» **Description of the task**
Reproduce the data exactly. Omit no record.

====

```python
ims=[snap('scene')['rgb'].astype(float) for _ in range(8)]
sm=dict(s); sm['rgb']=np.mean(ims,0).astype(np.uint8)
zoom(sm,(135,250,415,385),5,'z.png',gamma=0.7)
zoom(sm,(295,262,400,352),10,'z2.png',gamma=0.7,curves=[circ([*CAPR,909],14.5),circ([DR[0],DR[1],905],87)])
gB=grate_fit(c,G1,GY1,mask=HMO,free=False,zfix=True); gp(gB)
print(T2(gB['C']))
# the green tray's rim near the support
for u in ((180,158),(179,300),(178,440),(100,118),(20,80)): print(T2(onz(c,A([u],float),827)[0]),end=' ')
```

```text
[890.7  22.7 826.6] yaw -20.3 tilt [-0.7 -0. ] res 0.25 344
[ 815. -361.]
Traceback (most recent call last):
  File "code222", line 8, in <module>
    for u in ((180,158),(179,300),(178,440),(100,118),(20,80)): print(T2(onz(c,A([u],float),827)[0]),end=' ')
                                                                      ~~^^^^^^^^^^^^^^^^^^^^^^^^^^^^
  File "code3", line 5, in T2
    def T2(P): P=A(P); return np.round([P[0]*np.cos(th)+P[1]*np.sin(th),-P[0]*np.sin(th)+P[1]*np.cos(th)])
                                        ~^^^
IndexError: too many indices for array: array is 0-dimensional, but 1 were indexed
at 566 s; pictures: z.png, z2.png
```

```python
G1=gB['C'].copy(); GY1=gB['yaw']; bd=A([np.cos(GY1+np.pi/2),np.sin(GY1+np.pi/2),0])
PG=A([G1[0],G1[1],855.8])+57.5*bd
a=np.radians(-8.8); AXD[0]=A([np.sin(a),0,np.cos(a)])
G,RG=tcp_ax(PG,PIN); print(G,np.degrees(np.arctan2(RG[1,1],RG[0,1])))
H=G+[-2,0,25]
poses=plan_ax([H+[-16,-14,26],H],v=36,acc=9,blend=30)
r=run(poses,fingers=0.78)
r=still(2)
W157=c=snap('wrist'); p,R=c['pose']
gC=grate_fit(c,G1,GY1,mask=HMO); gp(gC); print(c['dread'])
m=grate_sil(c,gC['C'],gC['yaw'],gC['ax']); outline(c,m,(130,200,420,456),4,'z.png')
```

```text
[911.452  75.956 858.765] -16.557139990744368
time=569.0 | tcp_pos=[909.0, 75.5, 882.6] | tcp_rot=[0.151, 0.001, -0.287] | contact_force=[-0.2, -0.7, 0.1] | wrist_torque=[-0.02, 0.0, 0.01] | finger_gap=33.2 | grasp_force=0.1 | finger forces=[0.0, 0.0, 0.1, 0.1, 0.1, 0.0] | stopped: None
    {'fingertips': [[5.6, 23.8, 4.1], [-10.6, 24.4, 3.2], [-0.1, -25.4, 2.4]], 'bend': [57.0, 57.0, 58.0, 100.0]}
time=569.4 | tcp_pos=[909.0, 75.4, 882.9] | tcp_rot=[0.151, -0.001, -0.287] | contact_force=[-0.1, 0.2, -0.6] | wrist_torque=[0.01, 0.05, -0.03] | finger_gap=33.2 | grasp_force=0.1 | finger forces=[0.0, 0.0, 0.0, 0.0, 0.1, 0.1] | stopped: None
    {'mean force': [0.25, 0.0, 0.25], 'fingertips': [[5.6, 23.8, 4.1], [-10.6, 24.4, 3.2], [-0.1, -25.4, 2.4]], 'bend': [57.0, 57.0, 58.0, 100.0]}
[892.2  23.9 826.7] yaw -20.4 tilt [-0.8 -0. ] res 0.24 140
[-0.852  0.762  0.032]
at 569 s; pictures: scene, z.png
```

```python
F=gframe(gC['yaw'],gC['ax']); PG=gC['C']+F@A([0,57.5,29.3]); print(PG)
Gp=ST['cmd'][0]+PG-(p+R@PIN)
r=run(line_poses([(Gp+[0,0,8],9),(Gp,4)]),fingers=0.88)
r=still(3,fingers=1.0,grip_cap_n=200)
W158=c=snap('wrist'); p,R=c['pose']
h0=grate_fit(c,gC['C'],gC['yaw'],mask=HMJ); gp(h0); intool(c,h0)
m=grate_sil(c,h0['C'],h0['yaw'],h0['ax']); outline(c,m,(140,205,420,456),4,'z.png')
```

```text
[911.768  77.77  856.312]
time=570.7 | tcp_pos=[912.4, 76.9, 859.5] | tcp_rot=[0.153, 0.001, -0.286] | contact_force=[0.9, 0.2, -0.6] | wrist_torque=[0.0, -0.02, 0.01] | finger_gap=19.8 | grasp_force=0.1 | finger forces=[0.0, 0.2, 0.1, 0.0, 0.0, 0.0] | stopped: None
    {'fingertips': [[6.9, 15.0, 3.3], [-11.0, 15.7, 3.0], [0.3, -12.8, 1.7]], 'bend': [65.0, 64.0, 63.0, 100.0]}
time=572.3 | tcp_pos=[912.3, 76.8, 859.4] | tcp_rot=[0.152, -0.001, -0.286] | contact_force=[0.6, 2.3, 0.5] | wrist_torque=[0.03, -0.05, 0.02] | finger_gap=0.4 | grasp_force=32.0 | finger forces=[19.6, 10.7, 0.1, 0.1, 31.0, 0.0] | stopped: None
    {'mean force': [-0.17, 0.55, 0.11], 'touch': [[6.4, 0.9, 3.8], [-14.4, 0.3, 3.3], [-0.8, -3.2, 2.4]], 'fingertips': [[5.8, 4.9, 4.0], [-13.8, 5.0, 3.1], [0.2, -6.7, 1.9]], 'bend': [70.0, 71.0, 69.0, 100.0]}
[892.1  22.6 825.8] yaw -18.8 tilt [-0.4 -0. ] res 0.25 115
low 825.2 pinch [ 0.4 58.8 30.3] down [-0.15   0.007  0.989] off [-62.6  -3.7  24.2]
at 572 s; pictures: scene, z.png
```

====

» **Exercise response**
```python
ims=[snap('scene')['rgb'].astype(float) for _ in range(8)]
sm=dict(s); sm['rgb']=np.mean(ims,0).astype(np.uint8)
zoom(sm,(135,250,415,385),5,'z.png',gamma=0.7)
zoom(sm,(295,262,400,352),10,'z2.png',gamma=0.7,curves=[circ([*CAPR,909],14.5),circ([DR[0],DR[1],905],87)])
gB=grate_fit(c,G1,GY1,mask=HMO,free=False,zfix=True); gp(gB)
print(T2(gB['C']))
# the green tray's rim near the support
for u in ((180,158),(179,300),(178,440),(100,118),(20,80)): print(T2(onz(c,A([u],float),827)[0]),end=' ')
```

```text
[890.7  22.7 826.6] yaw -20.3 tilt [-0.7 -0. ] res 0.25 344
[ 815. -361.]
Traceback (most recent call last):
  File "code222", line 8, in <module>
    for u in ((180,158),(179,300),(178,440),(100,118),(20,80)): print(T2(onz(c,A([u],float),827)[0]),end=' ')
                                                                      ~~^^^^^^^^^^^^^^^^^^^^^^^^^^^^
  File "code3", line 5, in T2
    def T2(P): P=A(P); return np.round([P[0]*np.cos(th)+P[1]*np.sin(th),-P[0]*np.sin(th)+P[1]*np.cos(th)])
                                        ~^^^
IndexError: too many indices for array: array is 0-dimensional, but 1 were indexed
at 566 s; pictures: z.png, z2.png
```

```python
G1=gB['C'].copy(); GY1=gB['yaw']; bd=A([np.cos(GY1+np.pi/2),np.sin(GY1+np.pi/2),0])
PG=A([G1[0],G1[1],855.8])+57.5*bd
a=np.radians(-8.8); AXD[0]=A([np.sin(a),0,np.cos(a)])
G,RG=tcp_ax(PG,PIN); print(G,np.degrees(np.arctan2(RG[1,1],RG[0,1])))
H=G+[-2,0,25]
poses=plan_ax([H+[-16,-14,26],H],v=36,acc=9,blend=30)
r=run(poses,fingers=0.78)
r=still(2)
W157=c=snap('wrist'); p,R=c['pose']
gC=grate_fit(c,G1,GY1,mask=HMO); gp(gC); print(c['dread'])
m=grate_sil(c,gC['C'],gC['yaw'],gC['ax']); outline(c,m,(130,200,420,456),4,'z.png')
```

```text
[911.452  75.956 858.765] -16.557139990744368
time=569.0 | tcp_pos=[909.0, 75.5, 882.6] | tcp_rot=[0.151, 0.001, -0.287] | contact_force=[-0.2, -0.7, 0.1] | wrist_torque=[-0.02, 0.0, 0.01] | finger_gap=33.2 | grasp_force=0.1 | finger forces=[0.0, 0.0, 0.1, 0.1, 0.1, 0.0] | stopped: None
    {'fingertips': [[5.6, 23.8, 4.1], [-10.6, 24.4, 3.2], [-0.1, -25.4, 2.4]], 'bend': [57.0, 57.0, 58.0, 100.0]}
time=569.4 | tcp_pos=[909.0, 75.4, 882.9] | tcp_rot=[0.151, -0.001, -0.287] | contact_force=[-0.1, 0.2, -0.6] | wrist_torque=[0.01, 0.05, -0.03] | finger_gap=33.2 | grasp_force=0.1 | finger forces=[0.0, 0.0, 0.0, 0.0, 0.1, 0.1] | stopped: None
    {'mean force': [0.25, 0.0, 0.25], 'fingertips': [[5.6, 23.8, 4.1], [-10.6, 24.4, 3.2], [-0.1, -25.4, 2.4]], 'bend': [57.0, 57.0, 58.0, 100.0]}
[892.2  23.9 826.7] yaw -20.4 tilt [-0.8 -0. ] res 0.24 140
[-0.852  0.762  0.032]
at 569 s; pictures: scene, z.png
```

```python
F=gframe(gC['yaw'],gC['ax']); PG=gC['C']+F@A([0,57.5,29.3]); print(PG)
Gp=ST['cmd'][0]+PG-(p+R@PIN)
r=run(line_poses([(Gp+[0,0,8],9),(Gp,4)]),fingers=0.88)
r=still(3,fingers=1.0,grip_cap_n=200)
W158=c=snap('wrist'); p,R=c['pose']
h0=grate_fit(c,gC['C'],gC['yaw'],mask=HMJ); gp(h0); intool(c,h0)
m=grate_sil(c,h0['C'],h0['yaw'],h0['ax']); outline(c,m,(140,205,420,456),4,'z.png')
```

```text
[911.768  77.77  856.312]
time=570.7 | tcp_pos=[912.4, 76.9, 859.5] | tcp_rot=[0.153, 0.001, -0.286] | contact_force=[0.9, 0.2, -0.6] | wrist_torque=[0.0, -0.02, 0.01] | finger_gap=19.8 | grasp_force=0.1 | finger forces=[0.0, 0.2, 0.1, 0.0, 0.0, 0.0] | stopped: None
    {'fingertips': [[6.9, 15.0, 3.3], [-11.0, 15.7, 3.0], [0.3, -12.8, 1.7]], 'bend': [65.0, 64.0, 63.0, 100.0]}
time=572.3 | tcp_pos=[912.3, 76.8, 859.4] | tcp_rot=[0.152, -0.001, -0.286] | contact_force=[0.6, 2.3, 0.5] | wrist_torque=[0.03, -0.05, 0.02] | finger_gap=0.4 | grasp_force=32.0 | finger forces=[19.6, 10.7, 0.1, 0.1, 31.0, 0.0] | stopped: None
    {'mean force': [-0.17, 0.55, 0.11], 'touch': [[6.4, 0.9, 3.8], [-14.4, 0.3, 3.3], [-0.8, -3.2, 2.4]], 'fingertips': [[5.8, 4.9, 4.0], [-13.8, 5.0, 3.1], [0.2, -6.7, 1.9]], 'bend': [70.0, 71.0, 69.0, 100.0]}
[892.1  22.6 825.8] yaw -18.8 tilt [-0.4 -0. ] res 0.25 115
low 825.2 pinch [ 0.4 58.8 30.3] down [-0.15   0.007  0.989] off [-62.6  -3.7  24.2]
at 572 s; pictures: scene, z.png
```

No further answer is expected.